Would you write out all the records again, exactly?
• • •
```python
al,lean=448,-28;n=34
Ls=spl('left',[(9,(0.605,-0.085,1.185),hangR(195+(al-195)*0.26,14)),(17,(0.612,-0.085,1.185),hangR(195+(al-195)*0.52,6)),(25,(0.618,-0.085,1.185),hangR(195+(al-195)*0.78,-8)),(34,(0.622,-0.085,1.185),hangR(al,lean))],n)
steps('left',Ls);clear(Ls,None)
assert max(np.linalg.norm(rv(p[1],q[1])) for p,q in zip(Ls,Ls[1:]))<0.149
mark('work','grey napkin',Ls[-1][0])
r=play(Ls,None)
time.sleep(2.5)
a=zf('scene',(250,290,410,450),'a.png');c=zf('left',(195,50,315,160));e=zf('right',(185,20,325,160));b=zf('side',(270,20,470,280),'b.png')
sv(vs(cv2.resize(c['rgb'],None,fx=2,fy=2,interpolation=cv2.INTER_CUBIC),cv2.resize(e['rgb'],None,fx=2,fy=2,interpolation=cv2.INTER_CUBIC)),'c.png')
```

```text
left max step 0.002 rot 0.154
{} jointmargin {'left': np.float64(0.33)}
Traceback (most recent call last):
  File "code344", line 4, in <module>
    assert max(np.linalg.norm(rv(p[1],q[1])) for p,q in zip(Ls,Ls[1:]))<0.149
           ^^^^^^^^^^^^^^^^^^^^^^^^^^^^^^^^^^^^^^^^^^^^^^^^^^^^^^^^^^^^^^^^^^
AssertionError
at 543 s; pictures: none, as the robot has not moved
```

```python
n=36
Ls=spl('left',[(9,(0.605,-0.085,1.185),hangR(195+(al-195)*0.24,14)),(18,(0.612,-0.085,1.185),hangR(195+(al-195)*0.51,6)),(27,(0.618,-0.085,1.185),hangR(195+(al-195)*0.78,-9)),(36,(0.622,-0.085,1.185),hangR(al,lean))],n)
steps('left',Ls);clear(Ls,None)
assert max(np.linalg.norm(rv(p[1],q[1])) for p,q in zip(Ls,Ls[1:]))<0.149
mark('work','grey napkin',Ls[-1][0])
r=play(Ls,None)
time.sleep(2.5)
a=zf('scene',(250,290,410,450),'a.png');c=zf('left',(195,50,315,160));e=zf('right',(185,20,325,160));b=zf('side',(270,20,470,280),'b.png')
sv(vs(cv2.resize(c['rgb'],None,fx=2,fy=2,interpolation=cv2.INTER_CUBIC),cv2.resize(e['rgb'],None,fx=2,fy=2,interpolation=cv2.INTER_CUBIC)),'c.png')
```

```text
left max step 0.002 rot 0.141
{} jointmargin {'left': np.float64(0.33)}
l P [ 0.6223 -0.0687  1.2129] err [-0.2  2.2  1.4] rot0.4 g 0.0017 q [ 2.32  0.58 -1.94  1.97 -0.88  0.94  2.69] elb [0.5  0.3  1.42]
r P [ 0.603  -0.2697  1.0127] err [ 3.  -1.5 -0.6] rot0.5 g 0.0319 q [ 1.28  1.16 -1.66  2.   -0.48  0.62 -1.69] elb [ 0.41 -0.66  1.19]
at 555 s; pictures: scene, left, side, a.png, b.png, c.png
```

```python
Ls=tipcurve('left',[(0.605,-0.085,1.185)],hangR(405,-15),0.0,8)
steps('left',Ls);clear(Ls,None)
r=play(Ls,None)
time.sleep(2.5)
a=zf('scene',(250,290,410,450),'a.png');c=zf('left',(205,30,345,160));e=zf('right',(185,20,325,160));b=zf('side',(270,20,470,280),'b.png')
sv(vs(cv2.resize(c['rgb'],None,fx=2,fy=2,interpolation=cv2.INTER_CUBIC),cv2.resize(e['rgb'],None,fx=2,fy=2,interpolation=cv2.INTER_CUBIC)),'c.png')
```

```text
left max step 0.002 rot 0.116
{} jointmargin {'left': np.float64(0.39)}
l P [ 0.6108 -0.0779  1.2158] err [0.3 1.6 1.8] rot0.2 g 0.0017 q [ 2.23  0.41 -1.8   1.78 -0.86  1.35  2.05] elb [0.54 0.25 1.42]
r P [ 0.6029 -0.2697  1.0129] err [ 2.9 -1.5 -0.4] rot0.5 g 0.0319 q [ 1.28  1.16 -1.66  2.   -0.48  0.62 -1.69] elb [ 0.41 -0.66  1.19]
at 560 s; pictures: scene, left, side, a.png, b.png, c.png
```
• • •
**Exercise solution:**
```python
al,lean=448,-28;n=34
Ls=spl('left',[(9,(0.605,-0.085,1.185),hangR(195+(al-195)*0.26,14)),(17,(0.612,-0.085,1.185),hangR(195+(al-195)*0.52,6)),(25,(0.618,-0.085,1.185),hangR(195+(al-195)*0.78,-8)),(34,(0.622,-0.085,1.185),hangR(al,lean))],n)
steps('left',Ls);clear(Ls,None)
assert max(np.linalg.norm(rv(p[1],q[1])) for p,q in zip(Ls,Ls[1:]))<0.149
mark('work','grey napkin',Ls[-1][0])
r=play(Ls,None)
time.sleep(2.5)
a=zf('scene',(250,290,410,450),'a.png');c=zf('left',(195,50,315,160));e=zf('right',(185,20,325,160));b=zf('side',(270,20,470,280),'b.png')
sv(vs(cv2.resize(c['rgb'],None,fx=2,fy=2,interpolation=cv2.INTER_CUBIC),cv2.resize(e['rgb'],None,fx=2,fy=2,interpolation=cv2.INTER_CUBIC)),'c.png')
```

```text
left max step 0.002 rot 0.154
{} jointmargin {'left': np.float64(0.33)}
Traceback (most recent call last):
  File "code344", line 4, in <module>
    assert max(np.linalg.norm(rv(p[1],q[1])) for p,q in zip(Ls,Ls[1:]))<0.149
           ^^^^^^^^^^^^^^^^^^^^^^^^^^^^^^^^^^^^^^^^^^^^^^^^^^^^^^^^^^^^^^^^^^
AssertionError
at 543 s; pictures: none, as the robot has not moved
```

```python
n=36
Ls=spl('left',[(9,(0.605,-0.085,1.185),hangR(195+(al-195)*0.24,14)),(18,(0.612,-0.085,1.185),hangR(195+(al-195)*0.51,6)),(27,(0.618,-0.085,1.185),hangR(195+(al-195)*0.78,-9)),(36,(0.622,-0.085,1.185),hangR(al,lean))],n)
steps('left',Ls);clear(Ls,None)
assert max(np.linalg.norm(rv(p[1],q[1])) for p,q in zip(Ls,Ls[1:]))<0.149
mark('work','grey napkin',Ls[-1][0])
r=play(Ls,None)
time.sleep(2.5)
a=zf('scene',(250,290,410,450),'a.png');c=zf('left',(195,50,315,160));e=zf('right',(185,20,325,160));b=zf('side',(270,20,470,280),'b.png')
sv(vs(cv2.resize(c['rgb'],None,fx=2,fy=2,interpolation=cv2.INTER_CUBIC),cv2.resize(e['rgb'],None,fx=2,fy=2,interpolation=cv2.INTER_CUBIC)),'c.png')
```

```text
left max step 0.002 rot 0.141
{} jointmargin {'left': np.float64(0.33)}
l P [ 0.6223 -0.0687  1.2129] err [-0.2  2.2  1.4] rot0.4 g 0.0017 q [ 2.32  0.58 -1.94  1.97 -0.88  0.94  2.69] elb [0.5  0.3  1.42]
r P [ 0.603  -0.2697  1.0127] err [ 3.  -1.5 -0.6] rot0.5 g 0.0319 q [ 1.28  1.16 -1.66  2.   -0.48  0.62 -1.69] elb [ 0.41 -0.66  1.19]
at 555 s; pictures: scene, left, side, a.png, b.png, c.png
```

```python
Ls=tipcurve('left',[(0.605,-0.085,1.185)],hangR(405,-15),0.0,8)
steps('left',Ls);clear(Ls,None)
r=play(Ls,None)
time.sleep(2.5)
a=zf('scene',(250,290,410,450),'a.png');c=zf('left',(205,30,345,160));e=zf('right',(185,20,325,160));b=zf('side',(270,20,470,280),'b.png')
sv(vs(cv2.resize(c['rgb'],None,fx=2,fy=2,interpolation=cv2.INTER_CUBIC),cv2.resize(e['rgb'],None,fx=2,fy=2,interpolation=cv2.INTER_CUBIC)),'c.png')
```

```text
left max step 0.002 rot 0.116
{} jointmargin {'left': np.float64(0.39)}
l P [ 0.6108 -0.0779  1.2158] err [0.3 1.6 1.8] rot0.2 g 0.0017 q [ 2.23  0.41 -1.8   1.78 -0.86  1.35  2.05] elb [0.54 0.25 1.42]
r P [ 0.6029 -0.2697  1.0129] err [ 2.9 -1.5 -0.4] rot0.5 g 0.0319 q [ 1.28  1.16 -1.66  2.   -0.48  0.62 -1.69] elb [ 0.41 -0.66  1.19]
at 560 s; pictures: scene, left, side, a.png, b.png, c.png
```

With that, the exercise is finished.